Between these two understandings of history as a mere reservoir of illustration and as the place of the progressive meeting of man and God, a tension arises regarding Solov'ev's own relationship to history. The purpose of this study is to explore this tension and unravel his self-perception as a scholar, mystic, publicist, and activist. For this reason, the analysis is conducted on three levels: investigating the content of Solov'ev's views of history as well as the methods he used; examining how he inscribed himself in a tradition of thought (actually several traditions) and at the same time sought to supersede this; addressing his social commitment as the field in which his views on history come closest to his will to contribute to its transformation.

In my research, I adopt a new approach to Solov'ev's conception of history in general, and of Russian history in particular. This approach aims at a deeper understanding of Solov'ev's writings on history, firstly by respecting the complexity of his thought, instead of reducing it to a single undifferentiated line. In this context, I distinguish three registers of historical sources of inspiration or lines of thought on history, namely a theology of history, a philosophy of history, and a sophiology of history. Secondly, I link Solov'ev's views with different kinds of activity to which he was committed, taking into consideration the time in which he lived. Against a frequent neglect in scholarship of Vladimir Solov'ev's publicislika or commentary on current affairs [see definition below], this research aims at understanding his conception of history that not only takes into account, but also explores the relationship between his speculative essays and his publicistika. In my eyes, the alternative distinction into three sources of inspiration mentioned above provides the very instruments necessary for analysing this relationship.

The hypotheses that I advance are the following:

1. Vladimir Solov'ev sought to combine the traditional Christian model of history [theology of history] with the modern conception of universal process [philosophy of history] into a synthesis [sophiology of history], which, however, remained unachieved.

2. His conception of Divine Wisdom, Sophia, and her counterpart World Soul, is central to his view of history [sophiology of history]. It was also central to his social commitment in Russia, which, in his eyes, was bound to embed the eternal Sophia. But this conception remains mostly hidden in his texts.

3. His views on history function as source for his social commitment to intervene, and as criteria that allowed him to judge the events current in his time.

4. His views on history take shape within a dense network of dynamic relationships with texts and authors past and present. With these he engaged into a critical dialogue, aiming at a synthesis between various traditions.

5. The originality of his views on history lies in his attempt to synthesise them in his sophiology of history, in his model of free theocracy, as well as in the combination of various traditions of thought and political currents.

6. Vladimir Solov'ev's social commitment was incontestable and departed from a view of Russian society in terms of cohesion between the social groups. This notion of society was necessary for his conception of theocracy and his self-perception as the prophet of that society.

7. Despite his commitment, the transition that he made from speculation to concrete historical situation remained underdeveloped, which shows a relative detachment on his part from the hic et nunc.
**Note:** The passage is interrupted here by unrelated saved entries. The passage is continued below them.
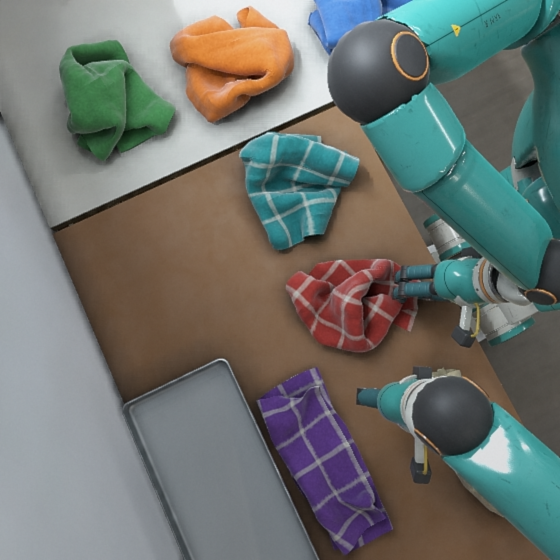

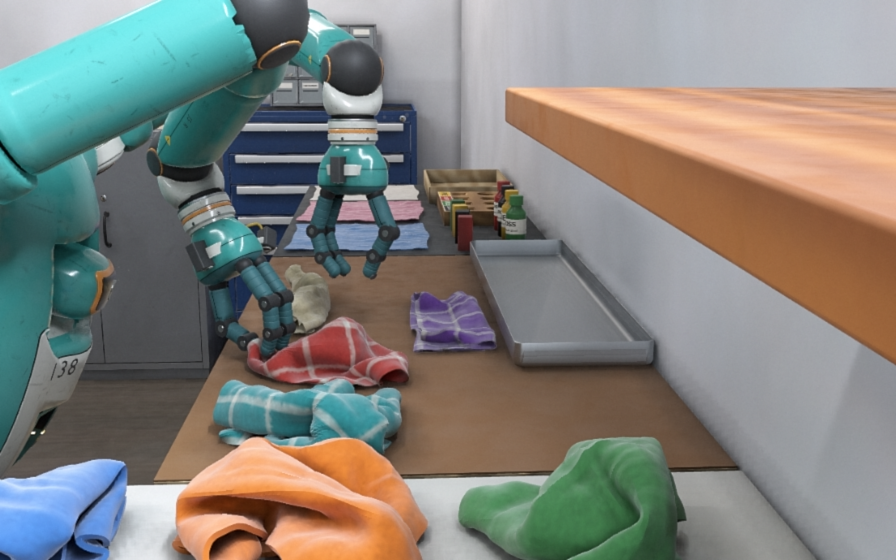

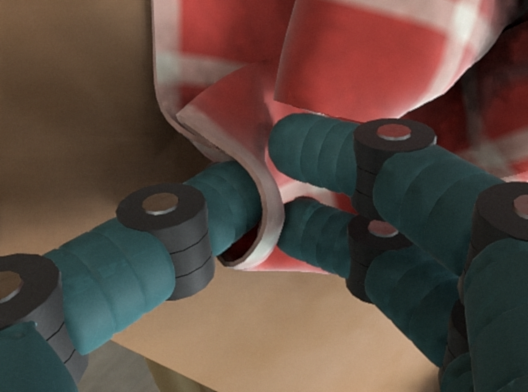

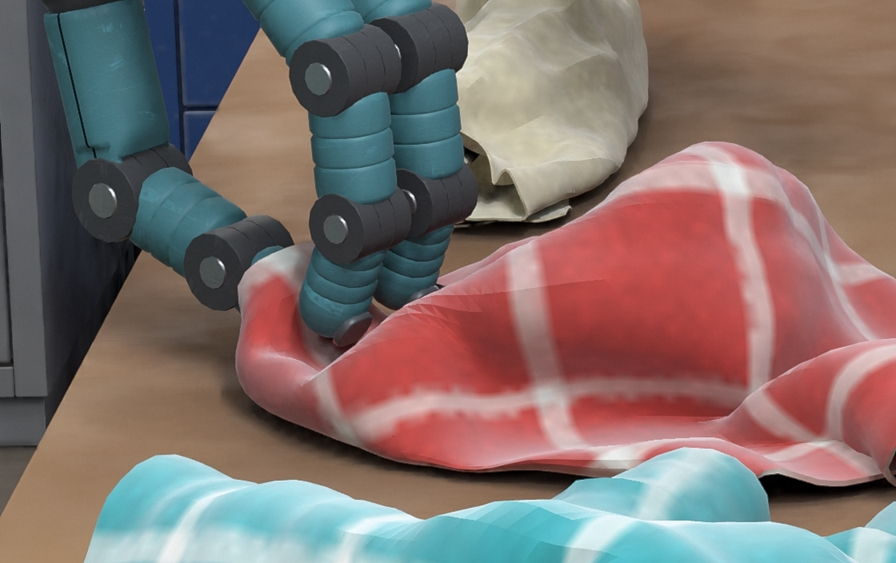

These hypotheses provide a basis for making the following point: Vladimir Solov'ev's self- perception was that of a translator of the eternal truth, revealed in the Christian tradition, into the situation of the modern world. But from this rational expression, which he gave in his ideal of free theocracy, to its realisation, another translation was necessary, which he did not elaborate. Neither did he provide a concrete guidance for this realisation. Characteristic for his conception of history as a whole, therefore, is a remaining tension between eternal truth and historical emergency. This tension remains unsolved in so far as the eternity of the revealed truth excludes historical emergency.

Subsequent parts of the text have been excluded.